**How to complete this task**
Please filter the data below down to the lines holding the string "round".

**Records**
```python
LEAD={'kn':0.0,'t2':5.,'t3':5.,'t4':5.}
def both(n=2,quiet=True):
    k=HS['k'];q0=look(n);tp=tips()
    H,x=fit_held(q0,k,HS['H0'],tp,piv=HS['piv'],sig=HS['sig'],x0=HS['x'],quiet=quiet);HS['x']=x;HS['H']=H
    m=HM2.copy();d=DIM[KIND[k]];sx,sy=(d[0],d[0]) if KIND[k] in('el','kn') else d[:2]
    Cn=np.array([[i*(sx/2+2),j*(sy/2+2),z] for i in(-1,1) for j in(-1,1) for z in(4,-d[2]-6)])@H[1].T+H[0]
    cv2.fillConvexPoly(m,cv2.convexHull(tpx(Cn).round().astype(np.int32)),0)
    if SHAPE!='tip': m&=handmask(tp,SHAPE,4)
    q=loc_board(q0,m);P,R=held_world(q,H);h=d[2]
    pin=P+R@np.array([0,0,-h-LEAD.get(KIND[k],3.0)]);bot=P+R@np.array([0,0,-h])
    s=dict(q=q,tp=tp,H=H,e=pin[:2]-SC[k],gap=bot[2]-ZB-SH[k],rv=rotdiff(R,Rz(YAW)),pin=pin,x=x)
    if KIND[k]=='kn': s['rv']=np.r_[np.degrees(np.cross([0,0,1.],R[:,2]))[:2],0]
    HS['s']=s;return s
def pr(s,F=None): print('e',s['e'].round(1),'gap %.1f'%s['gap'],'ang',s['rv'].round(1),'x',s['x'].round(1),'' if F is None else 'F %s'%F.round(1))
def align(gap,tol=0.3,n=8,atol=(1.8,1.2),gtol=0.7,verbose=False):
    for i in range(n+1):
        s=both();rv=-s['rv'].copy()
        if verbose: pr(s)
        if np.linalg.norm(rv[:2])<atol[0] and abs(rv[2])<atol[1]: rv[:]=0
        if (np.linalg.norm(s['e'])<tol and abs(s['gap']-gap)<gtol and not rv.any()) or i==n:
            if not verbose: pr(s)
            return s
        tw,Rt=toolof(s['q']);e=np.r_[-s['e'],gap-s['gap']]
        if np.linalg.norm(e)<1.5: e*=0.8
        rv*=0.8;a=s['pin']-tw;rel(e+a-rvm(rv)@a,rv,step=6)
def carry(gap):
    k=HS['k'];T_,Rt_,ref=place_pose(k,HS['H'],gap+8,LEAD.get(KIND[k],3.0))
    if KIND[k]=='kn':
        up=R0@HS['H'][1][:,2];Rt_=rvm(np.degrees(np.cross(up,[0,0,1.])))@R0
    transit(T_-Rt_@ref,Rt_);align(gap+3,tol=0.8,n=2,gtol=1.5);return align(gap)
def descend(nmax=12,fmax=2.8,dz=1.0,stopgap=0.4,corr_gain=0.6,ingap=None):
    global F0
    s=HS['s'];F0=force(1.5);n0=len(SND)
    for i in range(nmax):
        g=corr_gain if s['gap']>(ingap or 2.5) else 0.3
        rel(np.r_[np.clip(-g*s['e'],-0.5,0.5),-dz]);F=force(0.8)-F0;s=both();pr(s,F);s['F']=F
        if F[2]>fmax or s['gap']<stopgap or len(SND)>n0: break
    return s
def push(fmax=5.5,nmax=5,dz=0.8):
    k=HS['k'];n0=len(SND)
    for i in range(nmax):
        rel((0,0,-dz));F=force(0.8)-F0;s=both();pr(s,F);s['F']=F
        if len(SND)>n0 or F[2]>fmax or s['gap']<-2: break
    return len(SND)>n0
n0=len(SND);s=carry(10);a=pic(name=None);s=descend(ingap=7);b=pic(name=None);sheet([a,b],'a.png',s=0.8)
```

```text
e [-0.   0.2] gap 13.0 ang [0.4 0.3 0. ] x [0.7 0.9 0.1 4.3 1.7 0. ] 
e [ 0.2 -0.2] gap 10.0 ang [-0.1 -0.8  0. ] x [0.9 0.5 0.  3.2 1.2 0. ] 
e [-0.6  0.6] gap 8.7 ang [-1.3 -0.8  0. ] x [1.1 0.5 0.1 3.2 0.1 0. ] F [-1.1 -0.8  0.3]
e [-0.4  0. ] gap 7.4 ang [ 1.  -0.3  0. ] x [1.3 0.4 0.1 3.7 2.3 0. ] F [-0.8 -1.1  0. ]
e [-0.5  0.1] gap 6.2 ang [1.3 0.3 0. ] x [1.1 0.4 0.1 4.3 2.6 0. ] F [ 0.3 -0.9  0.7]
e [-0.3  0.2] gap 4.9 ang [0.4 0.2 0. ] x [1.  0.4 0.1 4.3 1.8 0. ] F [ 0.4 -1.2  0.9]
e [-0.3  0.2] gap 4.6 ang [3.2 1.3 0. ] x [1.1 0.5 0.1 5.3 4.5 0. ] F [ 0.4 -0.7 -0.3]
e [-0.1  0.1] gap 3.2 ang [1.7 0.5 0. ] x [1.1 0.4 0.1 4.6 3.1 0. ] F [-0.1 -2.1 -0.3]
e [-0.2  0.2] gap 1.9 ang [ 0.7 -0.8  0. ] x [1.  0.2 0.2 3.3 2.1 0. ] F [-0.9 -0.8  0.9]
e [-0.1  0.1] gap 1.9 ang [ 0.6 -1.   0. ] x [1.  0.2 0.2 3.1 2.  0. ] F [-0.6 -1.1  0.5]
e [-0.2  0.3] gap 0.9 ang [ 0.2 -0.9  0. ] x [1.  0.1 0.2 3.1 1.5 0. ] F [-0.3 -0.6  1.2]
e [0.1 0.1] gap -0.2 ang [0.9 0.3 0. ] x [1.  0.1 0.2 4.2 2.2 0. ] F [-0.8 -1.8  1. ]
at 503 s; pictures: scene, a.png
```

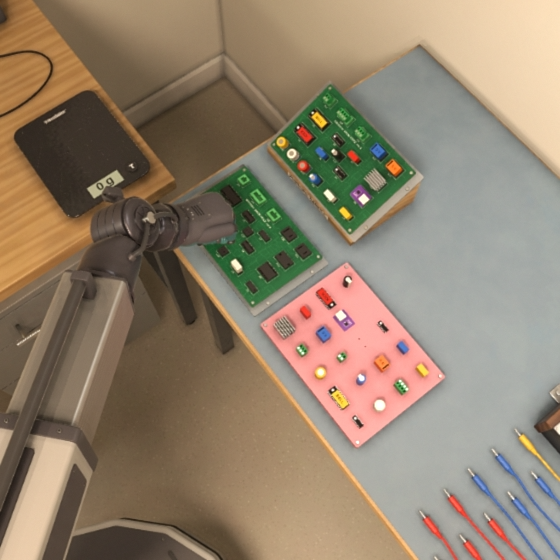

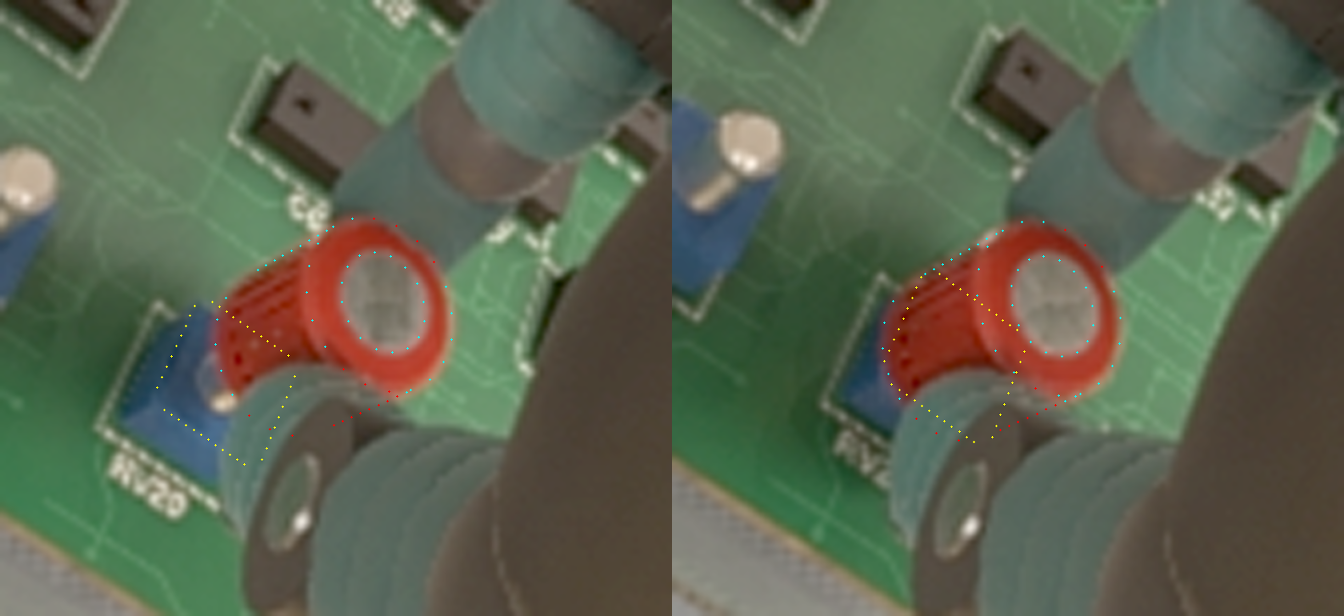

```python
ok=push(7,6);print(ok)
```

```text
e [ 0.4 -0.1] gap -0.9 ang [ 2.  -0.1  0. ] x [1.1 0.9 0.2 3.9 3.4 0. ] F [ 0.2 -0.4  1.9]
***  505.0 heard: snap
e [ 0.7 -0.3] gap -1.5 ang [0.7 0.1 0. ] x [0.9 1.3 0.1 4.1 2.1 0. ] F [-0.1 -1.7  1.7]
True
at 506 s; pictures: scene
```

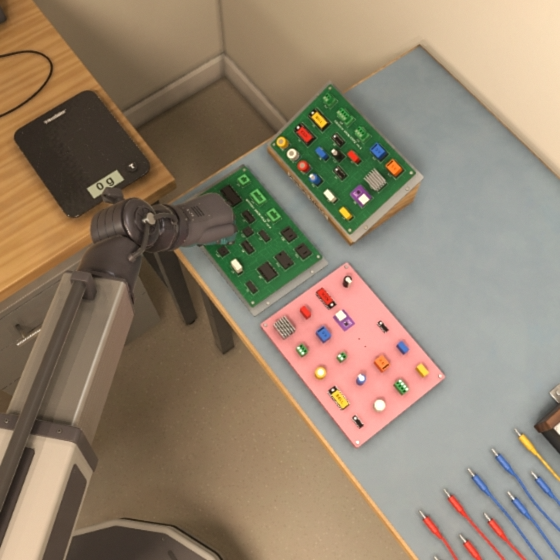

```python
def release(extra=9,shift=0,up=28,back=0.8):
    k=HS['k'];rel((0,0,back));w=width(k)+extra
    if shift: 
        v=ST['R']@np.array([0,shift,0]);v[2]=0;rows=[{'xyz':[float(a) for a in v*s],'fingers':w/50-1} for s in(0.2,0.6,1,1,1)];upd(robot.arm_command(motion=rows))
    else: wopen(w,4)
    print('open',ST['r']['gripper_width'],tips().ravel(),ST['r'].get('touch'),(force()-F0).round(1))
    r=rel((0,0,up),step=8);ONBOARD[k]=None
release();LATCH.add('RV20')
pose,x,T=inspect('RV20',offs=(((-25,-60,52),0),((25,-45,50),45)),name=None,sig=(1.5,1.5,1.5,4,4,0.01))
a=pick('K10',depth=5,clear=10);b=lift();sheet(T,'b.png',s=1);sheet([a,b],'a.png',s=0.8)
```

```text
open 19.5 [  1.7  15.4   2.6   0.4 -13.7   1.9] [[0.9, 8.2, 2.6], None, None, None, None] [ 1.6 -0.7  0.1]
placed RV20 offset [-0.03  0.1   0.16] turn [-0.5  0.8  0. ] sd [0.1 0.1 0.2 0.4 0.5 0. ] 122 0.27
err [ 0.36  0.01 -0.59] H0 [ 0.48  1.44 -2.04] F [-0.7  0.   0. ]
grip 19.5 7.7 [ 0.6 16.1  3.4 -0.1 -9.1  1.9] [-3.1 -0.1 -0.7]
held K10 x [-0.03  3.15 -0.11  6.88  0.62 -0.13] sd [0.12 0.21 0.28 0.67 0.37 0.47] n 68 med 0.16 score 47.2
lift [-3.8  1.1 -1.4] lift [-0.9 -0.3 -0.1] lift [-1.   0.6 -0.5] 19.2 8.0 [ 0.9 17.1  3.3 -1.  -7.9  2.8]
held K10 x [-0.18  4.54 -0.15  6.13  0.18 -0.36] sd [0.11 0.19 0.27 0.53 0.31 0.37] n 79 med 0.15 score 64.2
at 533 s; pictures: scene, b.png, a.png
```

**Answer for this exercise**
    cv2.fillConvexPoly(m,cv2.convexHull(tpx(Cn).round().astype(np.int32)),0)
def pr(s,F=None): print('e',s['e'].round(1),'gap %.1f'%s['gap'],'ang',s['rv'].round(1),'x',s['x'].round(1),'' if F is None else 'F %s'%F.round(1))
    print('open',ST['r']['gripper_width'],tips().ravel(),ST['r'].get('touch'),(force()-F0).round(1))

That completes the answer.